RoboScape: Physics-informed Embodied World Model
Yu Shang, Xin Zhang, Yinzhou Tang, Lei Jin, Chen Gao, Wei Wu, Yong Li

TL;DR
RoboScape introduces a physics-informed world model that jointly learns video generation and physical properties, improving realism and physical accuracy in robotic scenario simulations for embodied intelligence.
Contribution
It presents a novel unified framework that integrates physics knowledge into world modeling, enhancing 3D geometric consistency and motion dynamics in robotic video synthesis.
Findings
Superior visual fidelity and physical plausibility in generated videos
Effective for robotic policy training and evaluation
Advances in physics-informed world modeling for embodied AI
Abstract
World models have become indispensable tools for embodied intelligence, serving as powerful simulators capable of generating realistic robotic videos while addressing critical data scarcity challenges. However, current embodied world models exhibit limited physical awareness, particularly in modeling 3D geometry and motion dynamics, resulting in unrealistic video generation for contact-rich robotic scenarios.
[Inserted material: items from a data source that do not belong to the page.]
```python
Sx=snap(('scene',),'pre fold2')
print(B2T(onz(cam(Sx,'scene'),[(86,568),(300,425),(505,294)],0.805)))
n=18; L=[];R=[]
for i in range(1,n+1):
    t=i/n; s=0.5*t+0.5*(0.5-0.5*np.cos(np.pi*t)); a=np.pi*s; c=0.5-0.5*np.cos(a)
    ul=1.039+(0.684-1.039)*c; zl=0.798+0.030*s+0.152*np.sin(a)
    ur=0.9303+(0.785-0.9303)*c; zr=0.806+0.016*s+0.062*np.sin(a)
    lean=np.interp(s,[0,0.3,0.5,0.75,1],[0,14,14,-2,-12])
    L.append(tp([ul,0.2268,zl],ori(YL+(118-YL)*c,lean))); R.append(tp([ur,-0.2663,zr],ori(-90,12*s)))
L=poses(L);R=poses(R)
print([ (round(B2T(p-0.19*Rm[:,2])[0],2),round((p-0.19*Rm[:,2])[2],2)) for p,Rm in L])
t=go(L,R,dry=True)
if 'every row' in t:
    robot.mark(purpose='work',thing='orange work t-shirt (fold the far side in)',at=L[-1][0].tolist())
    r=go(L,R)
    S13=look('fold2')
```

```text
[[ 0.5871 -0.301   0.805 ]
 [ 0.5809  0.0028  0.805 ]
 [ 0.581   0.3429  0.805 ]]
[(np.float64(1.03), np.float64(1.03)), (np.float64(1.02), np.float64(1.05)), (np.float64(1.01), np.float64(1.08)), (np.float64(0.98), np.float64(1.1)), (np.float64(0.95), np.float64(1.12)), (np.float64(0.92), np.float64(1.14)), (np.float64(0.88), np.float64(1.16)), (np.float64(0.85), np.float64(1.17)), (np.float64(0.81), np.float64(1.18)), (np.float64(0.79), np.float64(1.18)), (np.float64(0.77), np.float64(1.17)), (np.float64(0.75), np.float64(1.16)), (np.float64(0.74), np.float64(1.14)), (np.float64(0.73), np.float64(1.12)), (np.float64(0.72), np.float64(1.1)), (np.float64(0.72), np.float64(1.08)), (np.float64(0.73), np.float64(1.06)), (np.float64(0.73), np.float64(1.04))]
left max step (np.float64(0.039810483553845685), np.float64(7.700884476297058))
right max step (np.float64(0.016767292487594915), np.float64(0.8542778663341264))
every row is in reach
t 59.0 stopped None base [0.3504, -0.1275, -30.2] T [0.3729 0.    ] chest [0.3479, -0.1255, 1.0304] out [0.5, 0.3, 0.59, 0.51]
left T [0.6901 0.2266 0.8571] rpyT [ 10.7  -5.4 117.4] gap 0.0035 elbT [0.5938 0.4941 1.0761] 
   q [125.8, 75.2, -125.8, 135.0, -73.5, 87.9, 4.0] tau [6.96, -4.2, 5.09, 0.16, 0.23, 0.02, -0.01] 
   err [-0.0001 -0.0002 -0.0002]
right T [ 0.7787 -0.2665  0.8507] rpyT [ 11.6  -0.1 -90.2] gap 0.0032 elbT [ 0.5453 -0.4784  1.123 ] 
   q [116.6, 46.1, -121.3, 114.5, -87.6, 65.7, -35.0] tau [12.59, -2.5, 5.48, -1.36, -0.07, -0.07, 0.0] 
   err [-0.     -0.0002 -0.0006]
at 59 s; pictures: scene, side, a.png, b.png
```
In this paper, we present RoboScape, a unified physics-informed world model that jointly learns RGB video generation and physics knowledge within an integrated framework. We introduce two key physics-informed joint training tasks: temporal depth prediction that enhances 3D geometric consistency in video rendering, and keypoint dynamics learning that implicitly encodes physical properties (e.g., object shape and material characteristics) while improving complex motion modeling.…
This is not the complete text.